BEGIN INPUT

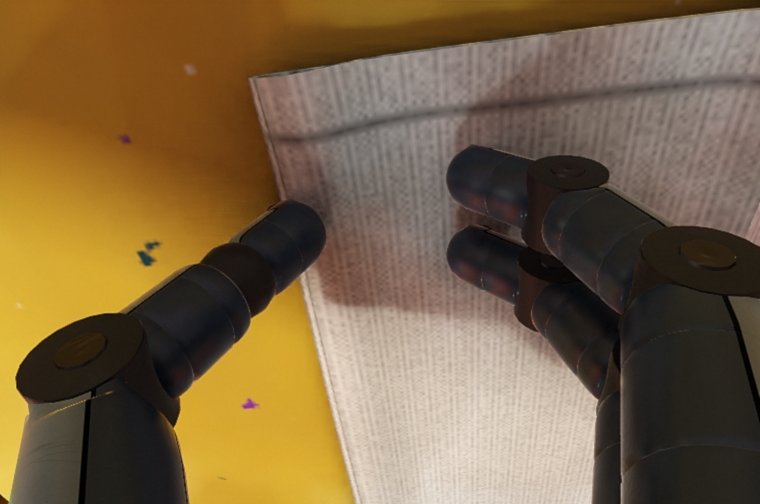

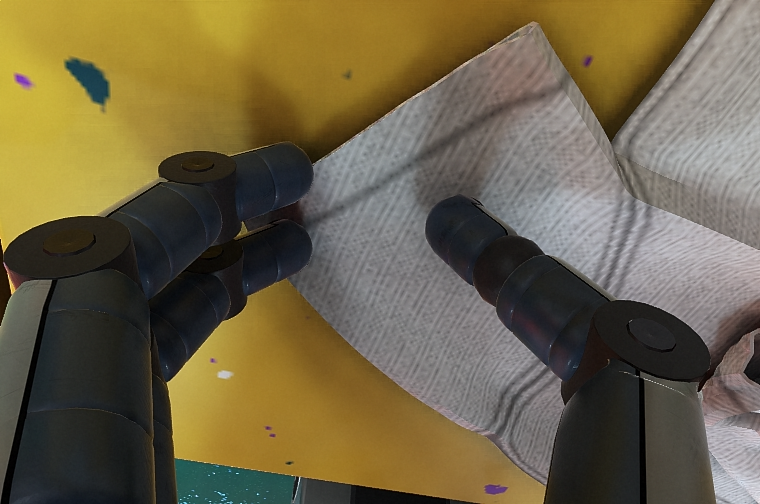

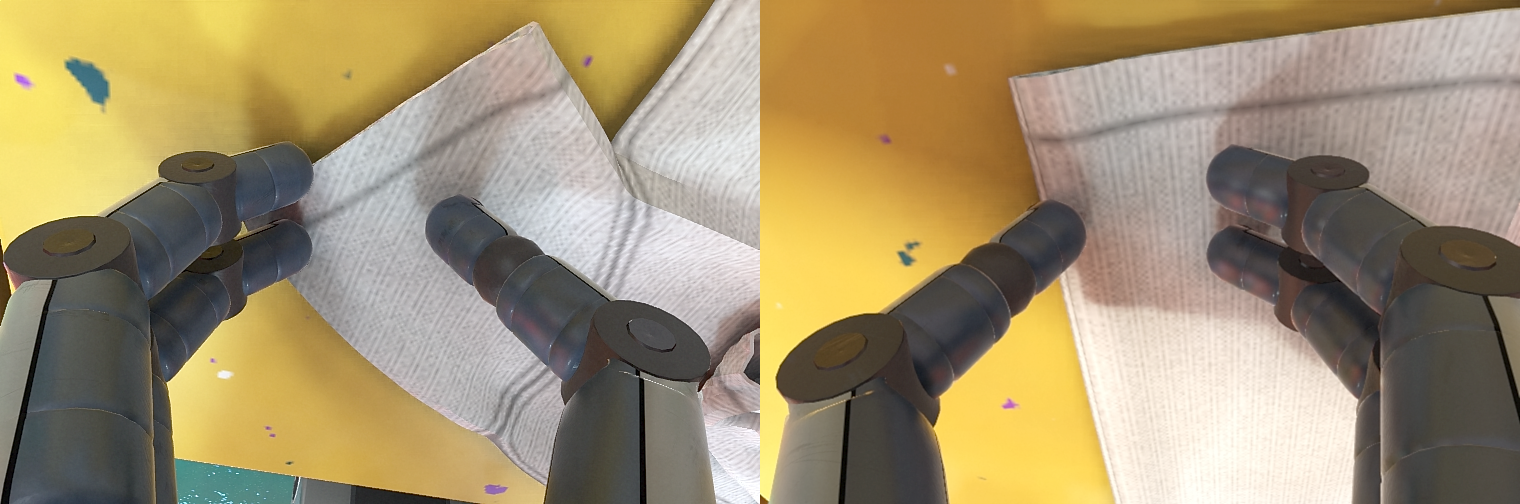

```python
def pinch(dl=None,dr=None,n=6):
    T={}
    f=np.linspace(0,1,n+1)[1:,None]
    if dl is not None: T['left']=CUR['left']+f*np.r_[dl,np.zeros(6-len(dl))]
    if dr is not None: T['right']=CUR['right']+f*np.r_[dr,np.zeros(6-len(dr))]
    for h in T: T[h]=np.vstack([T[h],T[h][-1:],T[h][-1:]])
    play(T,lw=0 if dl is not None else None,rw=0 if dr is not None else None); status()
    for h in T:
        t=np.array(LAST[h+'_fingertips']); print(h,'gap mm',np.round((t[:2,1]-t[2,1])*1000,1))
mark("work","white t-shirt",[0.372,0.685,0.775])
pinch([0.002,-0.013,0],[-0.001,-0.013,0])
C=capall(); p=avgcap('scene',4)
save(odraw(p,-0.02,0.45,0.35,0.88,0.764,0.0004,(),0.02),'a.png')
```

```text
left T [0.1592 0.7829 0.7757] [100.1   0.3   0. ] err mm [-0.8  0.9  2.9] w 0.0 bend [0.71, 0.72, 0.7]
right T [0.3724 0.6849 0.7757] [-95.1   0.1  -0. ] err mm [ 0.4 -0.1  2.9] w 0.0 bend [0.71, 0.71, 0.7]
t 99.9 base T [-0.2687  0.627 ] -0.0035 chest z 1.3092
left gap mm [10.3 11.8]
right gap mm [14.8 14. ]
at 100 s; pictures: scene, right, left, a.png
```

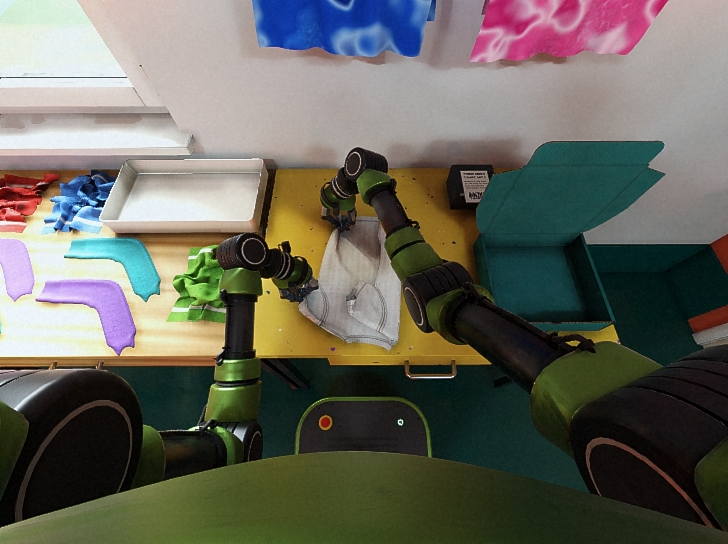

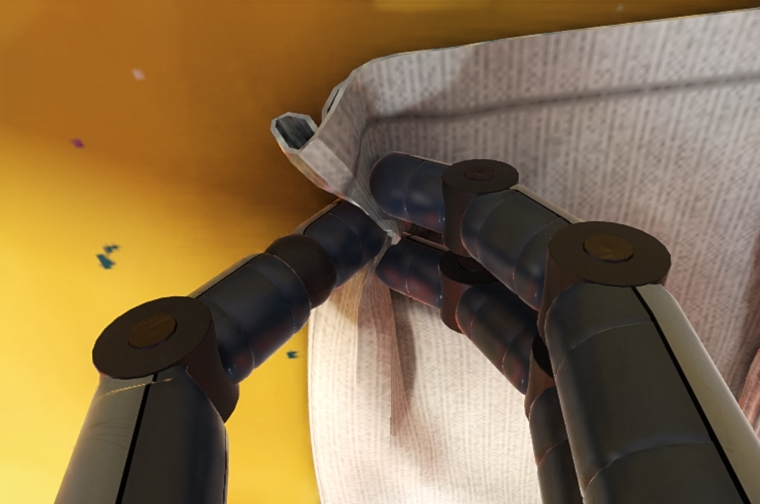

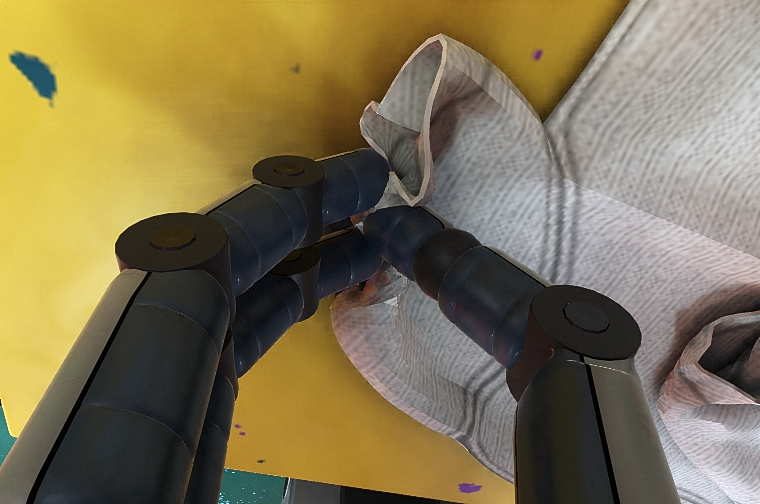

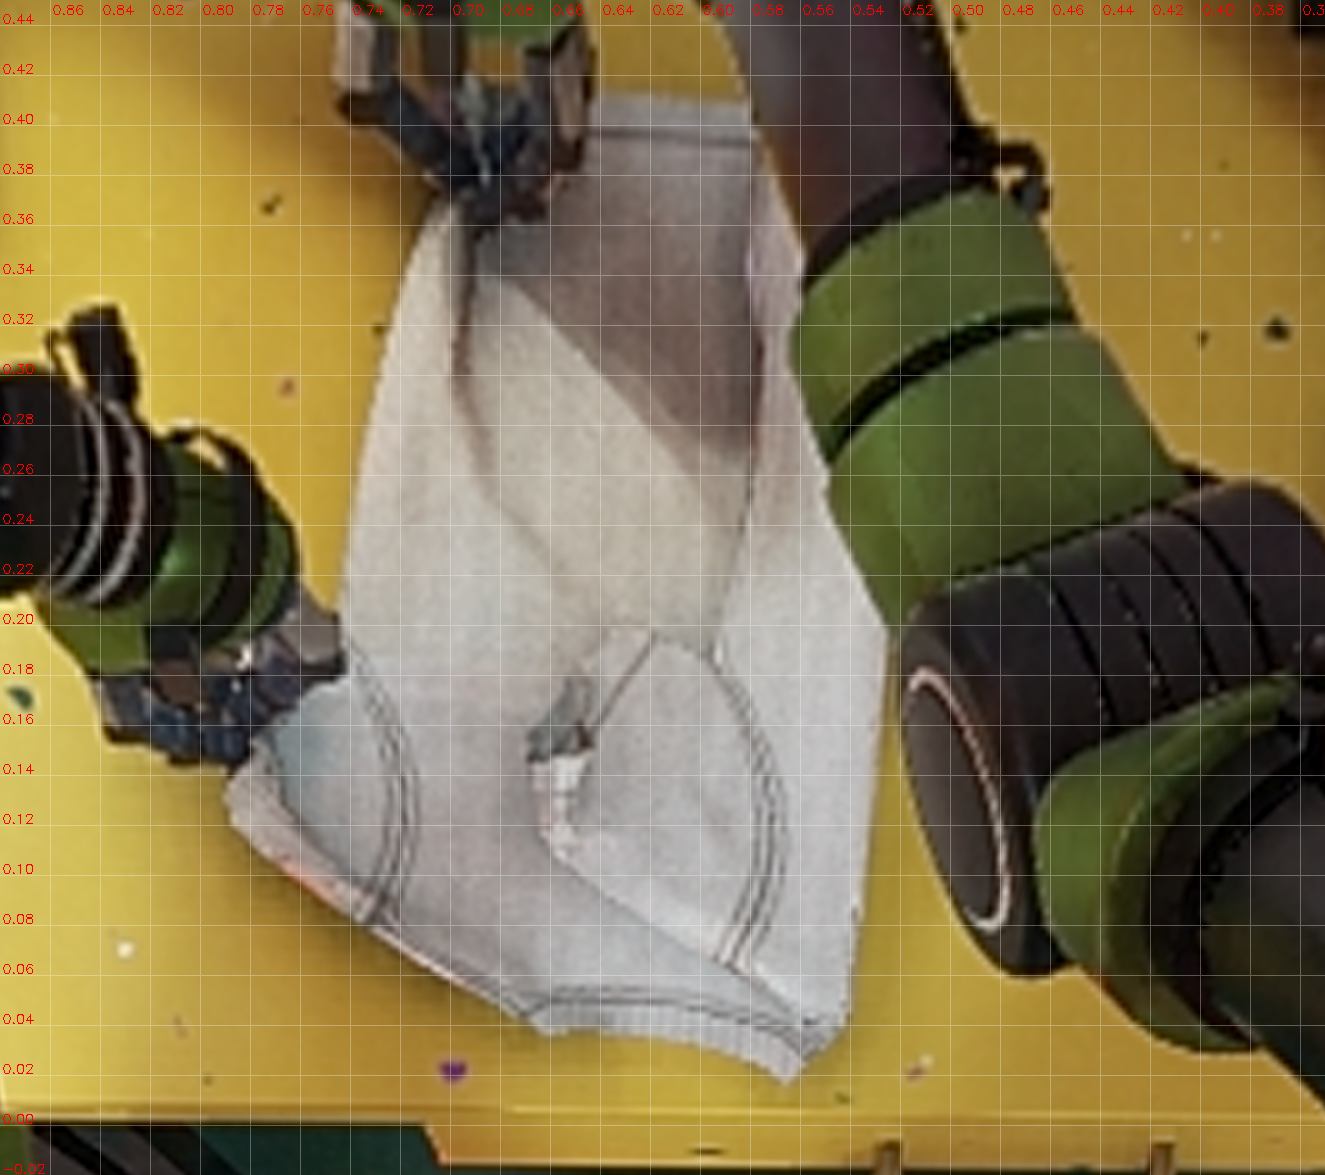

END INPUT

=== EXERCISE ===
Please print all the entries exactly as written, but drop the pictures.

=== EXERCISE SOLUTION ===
```python
def pinch(dl=None,dr=None,n=6):
    T={}
    f=np.linspace(0,1,n+1)[1:,None]
    if dl is not None: T['left']=CUR['left']+f*np.r_[dl,np.zeros(6-len(dl))]
    if dr is not None: T['right']=CUR['right']+f*np.r_[dr,np.zeros(6-len(dr))]
    for h in T: T[h]=np.vstack([T[h],T[h][-1:],T[h][-1:]])
    play(T,lw=0 if dl is not None else None,rw=0 if dr is not None else None); status()
    for h in T:
        t=np.array(LAST[h+'_fingertips']); print(h,'gap mm',np.round((t[:2,1]-t[2,1])*1000,1))
mark("work","white t-shirt",[0.372,0.685,0.775])
pinch([0.002,-0.013,0],[-0.001,-0.013,0])
C=capall(); p=avgcap('scene',4)
save(odraw(p,-0.02,0.45,0.35,0.88,0.764,0.0004,(),0.02),'a.png')
```

```text
left T [0.1592 0.7829 0.7757] [100.1   0.3   0. ] err mm [-0.8  0.9  2.9] w 0.0 bend [0.71, 0.72, 0.7]
right T [0.3724 0.6849 0.7757] [-95.1   0.1  -0. ] err mm [ 0.4 -0.1  2.9] w 0.0 bend [0.71, 0.71, 0.7]
t 99.9 base T [-0.2687  0.627 ] -0.0035 chest z 1.3092
left gap mm [10.3 11.8]
right gap mm [14.8 14. ]
at 100 s; pictures: scene, right, left, a.png
```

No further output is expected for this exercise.